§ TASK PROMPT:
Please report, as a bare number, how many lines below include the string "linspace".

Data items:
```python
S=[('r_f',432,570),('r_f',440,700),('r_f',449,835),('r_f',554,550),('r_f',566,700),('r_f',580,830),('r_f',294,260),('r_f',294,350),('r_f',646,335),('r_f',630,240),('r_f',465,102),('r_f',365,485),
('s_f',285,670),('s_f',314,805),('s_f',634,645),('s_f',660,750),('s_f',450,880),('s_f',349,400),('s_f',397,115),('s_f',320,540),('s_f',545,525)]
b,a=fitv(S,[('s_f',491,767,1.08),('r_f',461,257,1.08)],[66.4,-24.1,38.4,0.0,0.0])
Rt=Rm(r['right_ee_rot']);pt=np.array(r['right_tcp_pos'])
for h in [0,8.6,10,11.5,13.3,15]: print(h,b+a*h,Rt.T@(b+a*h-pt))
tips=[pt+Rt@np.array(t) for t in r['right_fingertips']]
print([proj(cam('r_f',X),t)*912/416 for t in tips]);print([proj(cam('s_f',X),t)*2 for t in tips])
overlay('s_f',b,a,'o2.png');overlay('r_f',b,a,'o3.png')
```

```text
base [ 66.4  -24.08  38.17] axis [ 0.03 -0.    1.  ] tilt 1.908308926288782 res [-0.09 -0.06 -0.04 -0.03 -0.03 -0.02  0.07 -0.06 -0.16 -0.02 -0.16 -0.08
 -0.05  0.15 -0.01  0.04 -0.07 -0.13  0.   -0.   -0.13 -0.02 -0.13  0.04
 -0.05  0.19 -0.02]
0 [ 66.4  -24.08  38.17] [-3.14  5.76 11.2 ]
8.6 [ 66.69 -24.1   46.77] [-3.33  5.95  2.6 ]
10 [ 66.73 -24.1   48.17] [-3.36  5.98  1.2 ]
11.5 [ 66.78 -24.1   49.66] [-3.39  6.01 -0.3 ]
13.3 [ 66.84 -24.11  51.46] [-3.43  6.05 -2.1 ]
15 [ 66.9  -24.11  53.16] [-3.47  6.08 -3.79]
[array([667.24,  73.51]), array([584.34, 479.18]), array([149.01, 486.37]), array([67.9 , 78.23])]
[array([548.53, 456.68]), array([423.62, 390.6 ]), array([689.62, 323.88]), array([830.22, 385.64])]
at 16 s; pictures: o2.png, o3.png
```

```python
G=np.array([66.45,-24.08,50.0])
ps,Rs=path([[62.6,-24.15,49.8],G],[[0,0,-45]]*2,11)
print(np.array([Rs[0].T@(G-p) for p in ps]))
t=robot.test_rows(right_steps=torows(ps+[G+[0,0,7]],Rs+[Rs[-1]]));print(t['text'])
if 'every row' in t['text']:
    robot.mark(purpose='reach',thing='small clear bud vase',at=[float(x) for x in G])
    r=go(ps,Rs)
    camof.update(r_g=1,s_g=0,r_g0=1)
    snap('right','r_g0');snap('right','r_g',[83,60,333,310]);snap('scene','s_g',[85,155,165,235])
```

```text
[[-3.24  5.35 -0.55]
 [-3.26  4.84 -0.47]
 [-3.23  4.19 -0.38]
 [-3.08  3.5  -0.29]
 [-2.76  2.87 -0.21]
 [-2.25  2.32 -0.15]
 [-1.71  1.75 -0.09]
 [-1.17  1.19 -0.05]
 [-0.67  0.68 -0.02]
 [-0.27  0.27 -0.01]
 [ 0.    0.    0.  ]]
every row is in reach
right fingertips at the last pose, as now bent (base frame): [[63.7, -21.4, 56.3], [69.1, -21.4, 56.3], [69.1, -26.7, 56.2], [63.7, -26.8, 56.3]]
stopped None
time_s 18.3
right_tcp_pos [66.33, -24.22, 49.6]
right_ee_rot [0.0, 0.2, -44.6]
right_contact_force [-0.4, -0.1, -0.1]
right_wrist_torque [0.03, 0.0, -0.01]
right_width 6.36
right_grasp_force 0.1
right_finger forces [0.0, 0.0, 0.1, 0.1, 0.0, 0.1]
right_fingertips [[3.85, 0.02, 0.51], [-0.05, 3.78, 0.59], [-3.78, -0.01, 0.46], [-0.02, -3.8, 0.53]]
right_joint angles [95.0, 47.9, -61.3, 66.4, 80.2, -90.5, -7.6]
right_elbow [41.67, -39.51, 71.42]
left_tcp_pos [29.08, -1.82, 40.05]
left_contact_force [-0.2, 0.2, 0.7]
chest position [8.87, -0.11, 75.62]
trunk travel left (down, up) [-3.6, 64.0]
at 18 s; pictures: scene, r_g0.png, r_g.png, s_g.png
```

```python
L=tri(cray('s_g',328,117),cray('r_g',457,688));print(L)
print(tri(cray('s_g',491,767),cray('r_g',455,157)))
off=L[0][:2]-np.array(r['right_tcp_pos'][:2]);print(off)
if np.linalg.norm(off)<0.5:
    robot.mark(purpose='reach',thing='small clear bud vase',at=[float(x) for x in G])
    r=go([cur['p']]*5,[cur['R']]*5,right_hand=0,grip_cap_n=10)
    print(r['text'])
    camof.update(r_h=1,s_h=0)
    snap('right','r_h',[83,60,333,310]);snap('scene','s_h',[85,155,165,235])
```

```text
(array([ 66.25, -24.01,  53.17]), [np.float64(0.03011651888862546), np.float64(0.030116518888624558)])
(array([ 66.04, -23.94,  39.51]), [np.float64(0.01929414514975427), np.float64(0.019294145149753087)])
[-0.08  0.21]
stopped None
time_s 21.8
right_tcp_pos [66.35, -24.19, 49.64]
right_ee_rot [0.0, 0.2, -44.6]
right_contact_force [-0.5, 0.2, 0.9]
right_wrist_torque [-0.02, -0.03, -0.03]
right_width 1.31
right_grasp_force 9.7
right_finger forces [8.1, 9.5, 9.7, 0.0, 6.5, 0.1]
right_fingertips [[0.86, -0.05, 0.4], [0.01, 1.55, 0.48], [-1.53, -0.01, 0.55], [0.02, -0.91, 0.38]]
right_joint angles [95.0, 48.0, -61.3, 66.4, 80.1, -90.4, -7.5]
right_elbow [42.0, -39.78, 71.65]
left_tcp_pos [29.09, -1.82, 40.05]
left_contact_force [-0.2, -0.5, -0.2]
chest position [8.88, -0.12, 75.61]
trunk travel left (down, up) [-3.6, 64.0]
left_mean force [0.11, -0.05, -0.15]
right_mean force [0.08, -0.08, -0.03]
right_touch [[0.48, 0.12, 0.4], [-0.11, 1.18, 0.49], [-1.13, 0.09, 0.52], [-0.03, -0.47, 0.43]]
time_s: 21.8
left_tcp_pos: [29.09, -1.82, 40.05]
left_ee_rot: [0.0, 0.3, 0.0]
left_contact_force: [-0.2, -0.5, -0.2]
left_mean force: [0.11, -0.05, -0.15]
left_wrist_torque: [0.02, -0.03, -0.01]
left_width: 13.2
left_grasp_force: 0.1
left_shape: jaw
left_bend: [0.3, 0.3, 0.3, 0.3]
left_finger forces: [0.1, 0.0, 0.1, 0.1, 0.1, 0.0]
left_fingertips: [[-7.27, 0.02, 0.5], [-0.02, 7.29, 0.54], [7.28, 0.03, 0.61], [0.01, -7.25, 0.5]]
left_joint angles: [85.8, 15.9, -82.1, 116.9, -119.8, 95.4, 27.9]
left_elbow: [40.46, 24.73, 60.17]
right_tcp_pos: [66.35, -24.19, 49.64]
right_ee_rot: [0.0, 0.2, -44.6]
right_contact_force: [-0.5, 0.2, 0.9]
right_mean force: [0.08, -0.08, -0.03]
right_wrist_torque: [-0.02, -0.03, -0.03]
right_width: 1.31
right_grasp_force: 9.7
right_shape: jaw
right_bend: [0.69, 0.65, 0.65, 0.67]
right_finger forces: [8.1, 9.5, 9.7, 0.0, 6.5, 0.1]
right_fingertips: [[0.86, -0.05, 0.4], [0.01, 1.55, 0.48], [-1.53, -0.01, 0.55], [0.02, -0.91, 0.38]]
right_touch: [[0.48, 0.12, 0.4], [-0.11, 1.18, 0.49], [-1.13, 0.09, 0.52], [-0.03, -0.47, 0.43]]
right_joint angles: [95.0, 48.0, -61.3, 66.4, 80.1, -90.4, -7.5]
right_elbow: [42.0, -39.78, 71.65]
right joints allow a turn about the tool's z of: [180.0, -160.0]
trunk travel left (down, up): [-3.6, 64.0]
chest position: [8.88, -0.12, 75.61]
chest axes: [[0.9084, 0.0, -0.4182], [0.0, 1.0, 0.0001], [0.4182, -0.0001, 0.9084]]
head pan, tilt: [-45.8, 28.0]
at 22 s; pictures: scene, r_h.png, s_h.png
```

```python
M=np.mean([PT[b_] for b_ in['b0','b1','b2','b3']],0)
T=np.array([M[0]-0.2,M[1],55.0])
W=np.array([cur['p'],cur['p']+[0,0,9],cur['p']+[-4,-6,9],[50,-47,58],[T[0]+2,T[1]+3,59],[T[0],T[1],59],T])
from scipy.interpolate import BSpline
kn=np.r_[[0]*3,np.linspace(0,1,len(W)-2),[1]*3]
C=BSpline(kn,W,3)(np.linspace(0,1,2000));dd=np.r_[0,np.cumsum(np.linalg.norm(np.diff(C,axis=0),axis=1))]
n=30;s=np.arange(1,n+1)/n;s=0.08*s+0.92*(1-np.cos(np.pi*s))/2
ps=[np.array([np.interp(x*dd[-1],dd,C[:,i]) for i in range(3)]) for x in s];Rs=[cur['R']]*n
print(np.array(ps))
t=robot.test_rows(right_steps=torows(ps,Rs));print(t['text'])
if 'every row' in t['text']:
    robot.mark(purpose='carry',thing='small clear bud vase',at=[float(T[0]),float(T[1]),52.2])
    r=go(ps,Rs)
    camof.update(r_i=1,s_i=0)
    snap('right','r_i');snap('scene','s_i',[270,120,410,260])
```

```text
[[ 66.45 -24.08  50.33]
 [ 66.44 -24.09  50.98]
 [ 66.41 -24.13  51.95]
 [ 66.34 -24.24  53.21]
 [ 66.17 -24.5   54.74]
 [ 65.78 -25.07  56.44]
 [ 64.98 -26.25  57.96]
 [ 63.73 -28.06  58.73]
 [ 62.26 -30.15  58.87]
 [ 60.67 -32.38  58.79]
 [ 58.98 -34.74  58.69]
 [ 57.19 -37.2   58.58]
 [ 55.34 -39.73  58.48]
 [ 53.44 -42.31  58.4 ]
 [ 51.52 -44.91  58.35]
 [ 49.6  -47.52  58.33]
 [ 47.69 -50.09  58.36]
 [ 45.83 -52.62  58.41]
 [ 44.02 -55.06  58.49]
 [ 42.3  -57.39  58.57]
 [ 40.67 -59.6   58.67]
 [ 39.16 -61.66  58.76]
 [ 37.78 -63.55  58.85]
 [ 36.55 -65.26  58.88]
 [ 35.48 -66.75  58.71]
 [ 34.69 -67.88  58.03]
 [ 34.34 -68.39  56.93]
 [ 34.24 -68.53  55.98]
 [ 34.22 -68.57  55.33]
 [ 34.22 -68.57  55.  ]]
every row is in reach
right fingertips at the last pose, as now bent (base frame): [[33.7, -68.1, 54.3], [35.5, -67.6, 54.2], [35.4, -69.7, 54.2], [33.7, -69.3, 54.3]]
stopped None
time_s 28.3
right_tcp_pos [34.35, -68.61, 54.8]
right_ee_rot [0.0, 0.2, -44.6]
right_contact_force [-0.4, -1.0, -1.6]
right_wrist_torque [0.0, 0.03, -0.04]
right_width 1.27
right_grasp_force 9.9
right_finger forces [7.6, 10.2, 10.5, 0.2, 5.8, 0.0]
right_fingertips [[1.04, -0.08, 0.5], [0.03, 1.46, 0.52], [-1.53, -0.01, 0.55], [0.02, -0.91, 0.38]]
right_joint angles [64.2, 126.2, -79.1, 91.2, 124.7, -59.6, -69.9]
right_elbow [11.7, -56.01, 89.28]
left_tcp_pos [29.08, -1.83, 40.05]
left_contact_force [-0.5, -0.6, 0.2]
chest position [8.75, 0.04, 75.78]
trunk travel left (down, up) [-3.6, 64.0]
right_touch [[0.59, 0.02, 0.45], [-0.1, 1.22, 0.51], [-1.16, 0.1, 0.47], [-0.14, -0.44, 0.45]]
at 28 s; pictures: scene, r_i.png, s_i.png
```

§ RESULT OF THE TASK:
2